Nur Külliyatında insan için “misâl-i musağğar” tabiri kullanılır; yâni bu kâinatın küçültülmüş şekli. Küçültme (tasgir) fiili âlemde öyle harika bir şekilde icra edilmiş ki, şu muhteşem âlem, mevcut hâlini yine muhafaza etmekle birlikte, ondan onu temsil edecek küçük âlemler süzülmüş. Ağacı süzüp meyveye sıkıştıran kudret ve hikmet eli, aynı kanunla nice âlemleri insana yerleştirmiş.

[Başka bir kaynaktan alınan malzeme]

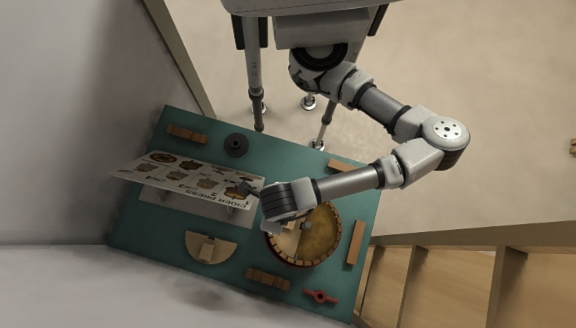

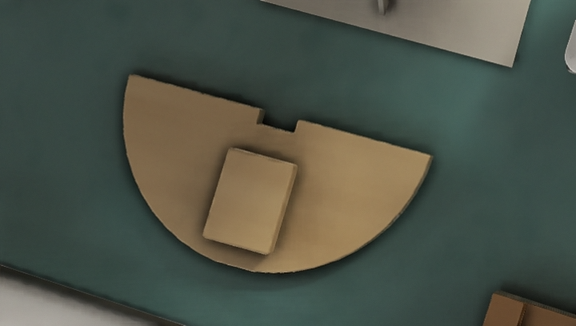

İnsan, okuduğu bir eserin özetini çıkarır. Bu özet asıl eserin küçük bir misâlidir. Ama, “şu özet yardımıyla eserin tamamını yeniden ortaya koy” deseniz bundan âciz kalır. Fakat, bir çekirdek öyle mi? Toprağa attığınızda ağacının tamamını yeniden size takdim edebiliyor.

Emanetle ilgili ayet-i kerimenin meali:

“Biz, emaneti göklere, yere ve dağlara arz ettik. Onlar onu yüklenmeye yanaşmadılar, ondan korktular da onu insan yüklendi. O cidden çok zalim, çok cahil bulunuyor.” (Ahzab, 33/72)

Emanetin lügat manası: eminlik, birisine koruması için bırakılan şey. Eminliğin zıddı, hıyanet... Yani, emaneti korumamak, onu emanet edenin değil de, kendi nefsinin arzu ettiği gibi harcamak...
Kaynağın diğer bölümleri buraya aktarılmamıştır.